4½ STREET, S.E., WASHINGTON, D.C., 11:15 PM, AUGUST 7, 1863
The carriage had only a few blocks to go as it trundled out of the Navy Yard gate. Lincoln explained that the object of their visit was a gallant young soldier-Col. Ulric Dahlgren, son of the admiral, who was recuperating at his father’s home. Ulric had lost his leg while pursuing Lee after Gettysburg. Sharpe looked forward to the visit. Young Dahlgren and he had been appointed on the same order to Hooker’s headquarters. It was a small headquarters, and the two were easily drawn to each other. Captain Dahlgren had been a twenty-one-year-old, handsome, lithe, blond beau sabreur, with a taste for daring forays into the enemy, and Sharpe had been the homely looking colonel with a master’s touch for intelligence.
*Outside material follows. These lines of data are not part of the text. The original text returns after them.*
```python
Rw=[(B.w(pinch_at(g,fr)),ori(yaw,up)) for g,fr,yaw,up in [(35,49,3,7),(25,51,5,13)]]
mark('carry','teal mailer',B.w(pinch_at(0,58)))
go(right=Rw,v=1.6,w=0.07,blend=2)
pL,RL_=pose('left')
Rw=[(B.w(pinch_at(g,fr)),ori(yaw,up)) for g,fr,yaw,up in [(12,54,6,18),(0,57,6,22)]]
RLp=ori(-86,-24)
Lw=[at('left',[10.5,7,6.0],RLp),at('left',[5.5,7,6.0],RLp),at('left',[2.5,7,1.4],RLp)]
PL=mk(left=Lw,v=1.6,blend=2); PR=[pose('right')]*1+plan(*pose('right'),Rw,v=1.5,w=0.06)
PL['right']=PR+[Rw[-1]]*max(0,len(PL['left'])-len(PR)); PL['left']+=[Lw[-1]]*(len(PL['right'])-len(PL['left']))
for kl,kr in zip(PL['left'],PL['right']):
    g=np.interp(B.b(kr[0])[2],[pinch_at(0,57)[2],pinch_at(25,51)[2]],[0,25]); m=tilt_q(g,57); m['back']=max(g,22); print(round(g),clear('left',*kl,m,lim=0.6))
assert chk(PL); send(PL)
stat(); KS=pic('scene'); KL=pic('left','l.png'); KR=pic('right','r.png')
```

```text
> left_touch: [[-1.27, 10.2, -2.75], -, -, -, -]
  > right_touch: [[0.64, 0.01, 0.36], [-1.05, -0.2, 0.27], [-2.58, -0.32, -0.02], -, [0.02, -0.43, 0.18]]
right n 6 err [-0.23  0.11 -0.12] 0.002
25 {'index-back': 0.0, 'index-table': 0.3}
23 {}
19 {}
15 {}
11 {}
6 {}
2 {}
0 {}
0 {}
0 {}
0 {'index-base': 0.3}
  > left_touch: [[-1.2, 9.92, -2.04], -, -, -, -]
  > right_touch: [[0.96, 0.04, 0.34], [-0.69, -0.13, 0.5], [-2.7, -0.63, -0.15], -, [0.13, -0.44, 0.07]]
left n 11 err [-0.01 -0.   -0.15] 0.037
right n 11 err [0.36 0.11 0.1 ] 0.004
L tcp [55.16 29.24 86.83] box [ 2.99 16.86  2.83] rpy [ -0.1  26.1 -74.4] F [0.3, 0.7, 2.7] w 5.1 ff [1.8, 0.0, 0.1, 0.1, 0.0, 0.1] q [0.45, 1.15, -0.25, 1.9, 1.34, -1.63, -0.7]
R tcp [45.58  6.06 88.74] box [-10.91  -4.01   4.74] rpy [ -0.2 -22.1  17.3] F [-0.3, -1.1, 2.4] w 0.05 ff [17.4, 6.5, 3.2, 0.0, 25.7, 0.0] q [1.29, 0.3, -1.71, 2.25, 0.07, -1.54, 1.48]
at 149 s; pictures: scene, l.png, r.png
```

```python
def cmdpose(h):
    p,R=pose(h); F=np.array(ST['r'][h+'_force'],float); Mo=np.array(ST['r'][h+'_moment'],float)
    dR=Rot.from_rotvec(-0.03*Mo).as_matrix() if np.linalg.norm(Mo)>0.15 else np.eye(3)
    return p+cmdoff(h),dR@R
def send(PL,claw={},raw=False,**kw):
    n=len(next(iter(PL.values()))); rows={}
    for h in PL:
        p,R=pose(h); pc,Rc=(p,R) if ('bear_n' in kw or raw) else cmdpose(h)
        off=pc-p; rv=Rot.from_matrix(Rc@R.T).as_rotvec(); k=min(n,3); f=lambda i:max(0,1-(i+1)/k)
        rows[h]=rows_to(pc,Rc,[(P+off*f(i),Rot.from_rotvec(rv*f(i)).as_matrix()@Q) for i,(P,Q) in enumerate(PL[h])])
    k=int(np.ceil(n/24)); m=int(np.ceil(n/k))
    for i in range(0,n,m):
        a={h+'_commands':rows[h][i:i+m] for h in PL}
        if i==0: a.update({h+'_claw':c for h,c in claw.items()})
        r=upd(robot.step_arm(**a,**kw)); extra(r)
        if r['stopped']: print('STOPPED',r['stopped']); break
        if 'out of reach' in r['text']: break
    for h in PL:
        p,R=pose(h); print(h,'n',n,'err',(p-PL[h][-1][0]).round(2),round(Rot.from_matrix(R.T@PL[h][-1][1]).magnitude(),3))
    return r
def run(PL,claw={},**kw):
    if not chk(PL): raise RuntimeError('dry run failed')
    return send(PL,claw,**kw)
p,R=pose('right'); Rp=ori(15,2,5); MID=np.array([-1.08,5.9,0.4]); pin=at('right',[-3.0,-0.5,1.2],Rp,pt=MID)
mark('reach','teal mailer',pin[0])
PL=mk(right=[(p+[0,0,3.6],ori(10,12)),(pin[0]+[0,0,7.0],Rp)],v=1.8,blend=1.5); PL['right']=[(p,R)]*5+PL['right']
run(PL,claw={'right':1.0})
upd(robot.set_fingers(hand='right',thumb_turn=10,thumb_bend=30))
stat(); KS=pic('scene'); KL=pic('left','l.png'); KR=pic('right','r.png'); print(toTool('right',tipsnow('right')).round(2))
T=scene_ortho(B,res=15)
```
It was this relationship that had led to the incredible raid that captured Jeff Davis’s dispatches to Lee on July 2 at Gettysburg. Sergeant Cline had brought the information of the courier’s route and timing, and Sharpe had organized the raid with Dahlgren in command. It had been the stuff of legend as Dahlgren led his band of fifteen men into a surprise attack on the courier escort and a passing Confederate wagon train in the middle of Greencastle. It was Cline who had seized the couriers with a cocked pistol at their heads. Dahlgren immediately rode the thirty miles for Meade’s headquarters at Gettysburg and arrived at midnight to put the dispatches into Meade’s hands. They were wired to Washington the next day; their content exposed the strategic weakness of the Confederacy in detail. Meade asked Dahlgren how he could reward him, and the young man said to give him a hundred men and send him out again. He had his wish. As he harried Lee’s rear as it crossed the mountains, a bullet had shattered his foot. The wound went bad, and the leg below the knee had to be taken off.